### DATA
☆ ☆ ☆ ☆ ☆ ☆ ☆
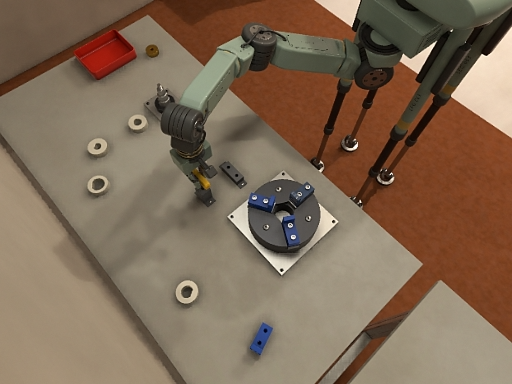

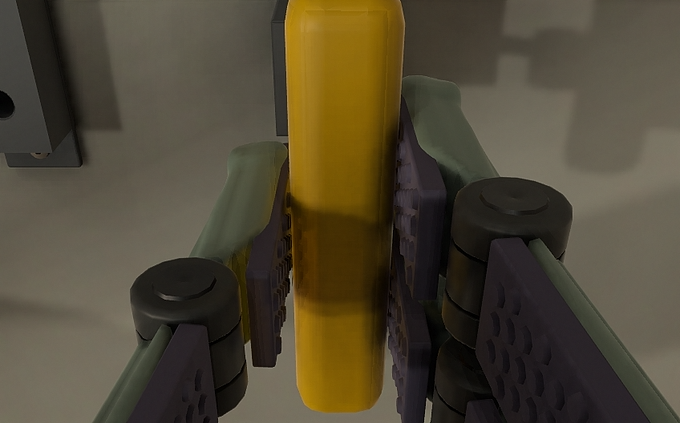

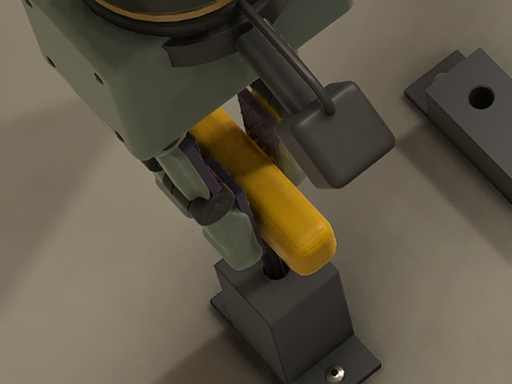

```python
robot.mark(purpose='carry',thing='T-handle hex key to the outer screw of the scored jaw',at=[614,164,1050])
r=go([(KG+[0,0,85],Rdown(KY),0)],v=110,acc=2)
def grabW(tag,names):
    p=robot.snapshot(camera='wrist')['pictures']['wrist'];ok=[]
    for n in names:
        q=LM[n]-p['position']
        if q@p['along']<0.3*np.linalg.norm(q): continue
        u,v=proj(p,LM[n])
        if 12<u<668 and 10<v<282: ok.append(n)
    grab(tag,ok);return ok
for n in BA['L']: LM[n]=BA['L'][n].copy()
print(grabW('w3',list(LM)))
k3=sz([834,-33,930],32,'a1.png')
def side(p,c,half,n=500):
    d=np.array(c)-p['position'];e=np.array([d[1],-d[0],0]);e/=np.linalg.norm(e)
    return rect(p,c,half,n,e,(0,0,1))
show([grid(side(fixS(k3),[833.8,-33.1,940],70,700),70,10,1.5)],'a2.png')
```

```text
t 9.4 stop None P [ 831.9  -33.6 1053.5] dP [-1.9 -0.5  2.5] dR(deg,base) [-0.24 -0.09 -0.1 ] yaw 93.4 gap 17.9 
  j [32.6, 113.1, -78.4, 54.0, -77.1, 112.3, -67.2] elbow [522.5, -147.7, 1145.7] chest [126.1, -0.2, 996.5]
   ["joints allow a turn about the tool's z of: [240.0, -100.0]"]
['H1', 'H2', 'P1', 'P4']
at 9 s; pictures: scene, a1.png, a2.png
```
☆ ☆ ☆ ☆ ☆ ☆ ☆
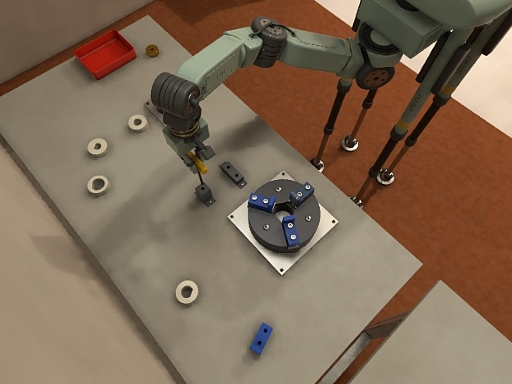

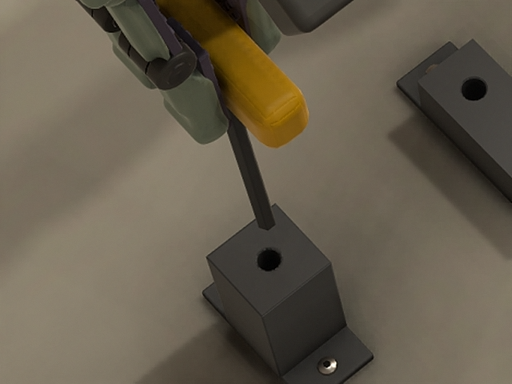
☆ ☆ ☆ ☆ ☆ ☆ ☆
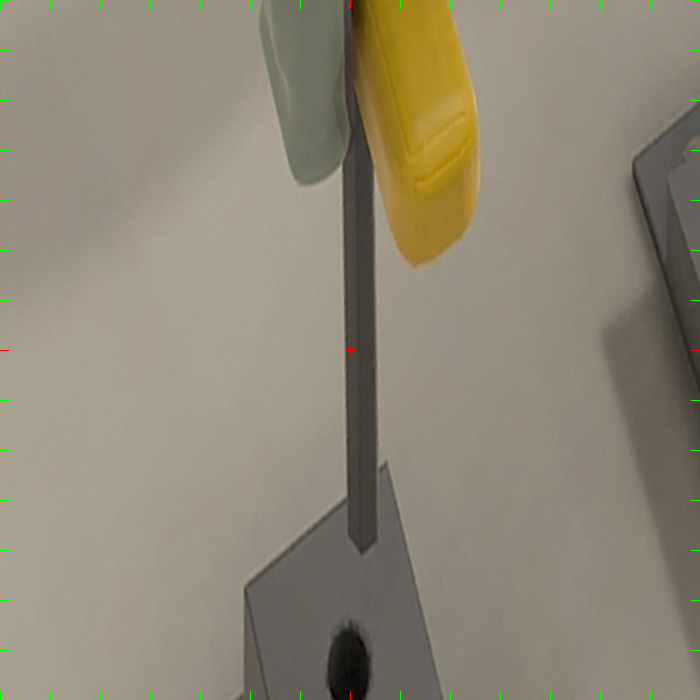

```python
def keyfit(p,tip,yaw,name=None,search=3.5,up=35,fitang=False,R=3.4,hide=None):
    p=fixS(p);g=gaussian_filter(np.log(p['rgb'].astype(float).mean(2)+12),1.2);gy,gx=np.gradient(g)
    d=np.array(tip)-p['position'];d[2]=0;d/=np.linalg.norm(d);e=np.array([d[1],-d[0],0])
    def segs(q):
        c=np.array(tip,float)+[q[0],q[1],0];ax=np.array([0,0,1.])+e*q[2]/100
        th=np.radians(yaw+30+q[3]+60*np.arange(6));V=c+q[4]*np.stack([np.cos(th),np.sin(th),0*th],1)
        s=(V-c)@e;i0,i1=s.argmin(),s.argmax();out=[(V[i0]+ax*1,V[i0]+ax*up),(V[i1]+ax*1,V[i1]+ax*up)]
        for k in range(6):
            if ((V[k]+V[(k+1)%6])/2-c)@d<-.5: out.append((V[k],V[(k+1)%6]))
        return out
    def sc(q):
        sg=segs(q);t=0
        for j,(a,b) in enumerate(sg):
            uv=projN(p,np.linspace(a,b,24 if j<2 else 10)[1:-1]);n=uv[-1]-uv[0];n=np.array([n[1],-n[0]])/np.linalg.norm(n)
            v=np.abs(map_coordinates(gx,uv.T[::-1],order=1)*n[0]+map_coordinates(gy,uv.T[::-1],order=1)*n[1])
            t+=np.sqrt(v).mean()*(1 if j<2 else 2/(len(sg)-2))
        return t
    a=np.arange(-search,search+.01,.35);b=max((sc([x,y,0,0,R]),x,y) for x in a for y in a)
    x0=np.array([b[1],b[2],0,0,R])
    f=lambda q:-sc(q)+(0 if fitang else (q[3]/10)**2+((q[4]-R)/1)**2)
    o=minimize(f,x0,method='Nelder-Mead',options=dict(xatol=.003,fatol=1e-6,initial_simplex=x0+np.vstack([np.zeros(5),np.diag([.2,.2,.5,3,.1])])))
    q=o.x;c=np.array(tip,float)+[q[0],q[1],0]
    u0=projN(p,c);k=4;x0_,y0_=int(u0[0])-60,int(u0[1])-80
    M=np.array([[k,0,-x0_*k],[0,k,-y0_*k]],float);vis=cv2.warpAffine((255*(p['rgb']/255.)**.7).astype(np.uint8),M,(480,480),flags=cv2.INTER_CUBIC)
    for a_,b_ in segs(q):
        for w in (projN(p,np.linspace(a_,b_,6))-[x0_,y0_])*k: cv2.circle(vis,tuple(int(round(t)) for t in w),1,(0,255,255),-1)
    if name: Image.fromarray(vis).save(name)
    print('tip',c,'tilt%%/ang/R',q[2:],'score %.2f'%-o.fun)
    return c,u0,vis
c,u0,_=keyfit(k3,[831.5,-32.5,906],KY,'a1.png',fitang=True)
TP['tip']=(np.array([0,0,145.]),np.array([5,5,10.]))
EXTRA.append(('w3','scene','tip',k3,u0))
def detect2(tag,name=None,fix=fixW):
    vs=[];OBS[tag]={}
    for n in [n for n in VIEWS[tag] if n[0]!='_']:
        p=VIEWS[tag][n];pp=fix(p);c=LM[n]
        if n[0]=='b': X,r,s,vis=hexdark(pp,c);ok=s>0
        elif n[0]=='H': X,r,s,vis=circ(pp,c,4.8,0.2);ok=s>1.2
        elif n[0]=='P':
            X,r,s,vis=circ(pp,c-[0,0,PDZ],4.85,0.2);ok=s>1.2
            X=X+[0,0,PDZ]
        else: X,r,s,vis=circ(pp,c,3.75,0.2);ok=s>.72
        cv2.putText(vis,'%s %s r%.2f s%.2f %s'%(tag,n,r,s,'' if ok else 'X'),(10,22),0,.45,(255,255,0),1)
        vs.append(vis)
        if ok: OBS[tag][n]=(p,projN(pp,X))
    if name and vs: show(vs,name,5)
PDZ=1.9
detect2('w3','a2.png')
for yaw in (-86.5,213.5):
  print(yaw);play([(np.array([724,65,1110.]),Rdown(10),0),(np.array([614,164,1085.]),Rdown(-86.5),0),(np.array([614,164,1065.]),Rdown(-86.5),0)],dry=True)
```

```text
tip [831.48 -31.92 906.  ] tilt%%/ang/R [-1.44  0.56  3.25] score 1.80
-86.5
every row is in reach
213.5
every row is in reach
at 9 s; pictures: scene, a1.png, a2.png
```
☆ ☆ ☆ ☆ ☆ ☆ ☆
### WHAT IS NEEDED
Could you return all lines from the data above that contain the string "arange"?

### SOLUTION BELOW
        th=np.radians(yaw+30+q[3]+60*np.arange(6));V=c+q[4]*np.stack([np.cos(th),np.sin(th),0*th],1)
    a=np.arange(-search,search+.01,.35);b=max((sc([x,y,0,0,R]),x,y) for x in a for y in a)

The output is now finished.